King also commented on the value of consuming texts when he copied Pliny the Elder’s famous dictum that ‘No book is so bad that no part of it is useful’ from Gibbon’s Memoirs.Footnote33 King’s emphasis of the word ‘use’ demonstrates that the mere ownership of books and print was unavailing to King. They had to be mined for information to solve problems.

But books had to be used properly, and King stressed the importance of discernment by the counter-examples he selected from Gibbon’s history. The first model that King criticized in his commonplace books was Emperor Gallienus, who ruled the Empire with his father Valerian from 253 to 260 and as sole emperor from 260 to 268. Gibbon looked unfavourably on Gallienus’s abilities, stressing that ‘Gallienus (son of ye. Emperor Valerian) was master of several curious but useless sciences: a ready orator, an Elegant poet, a skilful Gardener, an excellent cook, and most contemptible Prince’.Footnote34 King valued Gibbon’s description of Gallienus because it succinctly illuminated the need to improve skills and gather information that would be useful to a statesman.

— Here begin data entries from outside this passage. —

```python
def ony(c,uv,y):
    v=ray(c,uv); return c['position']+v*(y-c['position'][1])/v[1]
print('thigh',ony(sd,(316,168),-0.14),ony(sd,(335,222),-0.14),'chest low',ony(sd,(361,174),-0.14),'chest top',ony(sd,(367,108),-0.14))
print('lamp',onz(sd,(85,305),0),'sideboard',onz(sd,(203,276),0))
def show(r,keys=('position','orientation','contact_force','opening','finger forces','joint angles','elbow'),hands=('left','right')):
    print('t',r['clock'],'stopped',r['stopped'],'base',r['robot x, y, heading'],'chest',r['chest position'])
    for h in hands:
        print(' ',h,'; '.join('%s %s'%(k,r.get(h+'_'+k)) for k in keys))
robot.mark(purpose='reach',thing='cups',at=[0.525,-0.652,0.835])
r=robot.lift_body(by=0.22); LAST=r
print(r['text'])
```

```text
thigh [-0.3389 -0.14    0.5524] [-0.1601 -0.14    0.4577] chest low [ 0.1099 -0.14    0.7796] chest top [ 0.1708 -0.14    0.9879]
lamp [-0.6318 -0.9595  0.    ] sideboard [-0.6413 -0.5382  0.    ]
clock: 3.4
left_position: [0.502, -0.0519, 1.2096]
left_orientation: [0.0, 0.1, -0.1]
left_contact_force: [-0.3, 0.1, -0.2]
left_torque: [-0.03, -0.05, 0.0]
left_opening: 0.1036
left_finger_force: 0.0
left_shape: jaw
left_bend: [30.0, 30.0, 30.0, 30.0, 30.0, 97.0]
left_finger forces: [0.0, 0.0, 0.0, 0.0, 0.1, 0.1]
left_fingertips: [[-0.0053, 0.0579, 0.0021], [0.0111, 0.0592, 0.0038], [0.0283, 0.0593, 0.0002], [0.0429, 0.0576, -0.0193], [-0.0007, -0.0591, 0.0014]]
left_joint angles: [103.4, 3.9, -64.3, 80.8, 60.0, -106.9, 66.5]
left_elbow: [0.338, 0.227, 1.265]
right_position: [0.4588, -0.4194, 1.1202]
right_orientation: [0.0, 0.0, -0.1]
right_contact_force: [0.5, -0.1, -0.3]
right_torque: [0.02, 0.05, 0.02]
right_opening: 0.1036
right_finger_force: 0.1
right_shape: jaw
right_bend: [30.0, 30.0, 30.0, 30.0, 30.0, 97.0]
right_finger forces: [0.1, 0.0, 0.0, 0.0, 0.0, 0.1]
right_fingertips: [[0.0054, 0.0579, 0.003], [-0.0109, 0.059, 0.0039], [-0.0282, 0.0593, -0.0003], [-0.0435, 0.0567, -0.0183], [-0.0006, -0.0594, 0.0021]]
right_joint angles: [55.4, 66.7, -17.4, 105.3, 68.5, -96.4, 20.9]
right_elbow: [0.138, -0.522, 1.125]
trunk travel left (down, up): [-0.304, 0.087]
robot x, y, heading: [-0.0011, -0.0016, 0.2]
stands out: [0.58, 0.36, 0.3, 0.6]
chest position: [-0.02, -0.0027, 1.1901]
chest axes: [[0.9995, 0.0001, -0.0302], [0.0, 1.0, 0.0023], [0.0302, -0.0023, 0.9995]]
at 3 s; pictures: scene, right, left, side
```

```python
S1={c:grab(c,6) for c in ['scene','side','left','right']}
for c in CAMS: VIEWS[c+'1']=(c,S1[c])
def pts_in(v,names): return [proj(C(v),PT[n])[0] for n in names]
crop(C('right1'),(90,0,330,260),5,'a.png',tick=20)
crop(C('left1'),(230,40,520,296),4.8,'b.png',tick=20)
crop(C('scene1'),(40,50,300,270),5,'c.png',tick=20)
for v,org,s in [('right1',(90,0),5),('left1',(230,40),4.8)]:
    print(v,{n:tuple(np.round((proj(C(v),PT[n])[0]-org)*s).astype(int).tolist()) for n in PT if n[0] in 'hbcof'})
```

Another counter-example King extracted from his reading of Gibbon was Emperor Honorius, whose reign of the Western Roman Empire from 395 to 423 was particularly chaotic. Honorius was a child of ten when he took control of his part of the Empire, and his weakness led to Gothic invasions of Italy and the rise of a series of usurpers who tried to seize control of the state. Part of that weakness came from Honorius’s inability to develop useful skills and knowledge, Gibbon argued. King copied Gibbon’s remark that ‘Honorius[’s] most serious Employment was the daily call of feeding the Poultry — &c’ while his Empire collapsed around him. King also recorded Gibbon’s comment that Honorius was not educated properly before receiving the crown, and, ‘the subjects of the feeble Honorius soon discovered that he was without passions & consequently (says Gibbon) without Talents’.Footnote35 In his Memoirs, Gibbon, citing Samuel Johnson, noted that it took hard work and conscious choice to improve an individual’s skills in the proper fashion. King appropriated this sentiment, writing that ‘Dr. Johnson denies all original genius any natural propensity of the mind to one art or Science rather than another’.Footnote36 The important part to King was making good choices about what to read and learn, and working hard to make those choices productive. King saw Galleinus and Honorius as bad examples of statesmen because they did not discipline themselves. By extracting these quotations, King argued that statesmen and diplomats needed to ignore trivial matters and focus on important information in stressful times.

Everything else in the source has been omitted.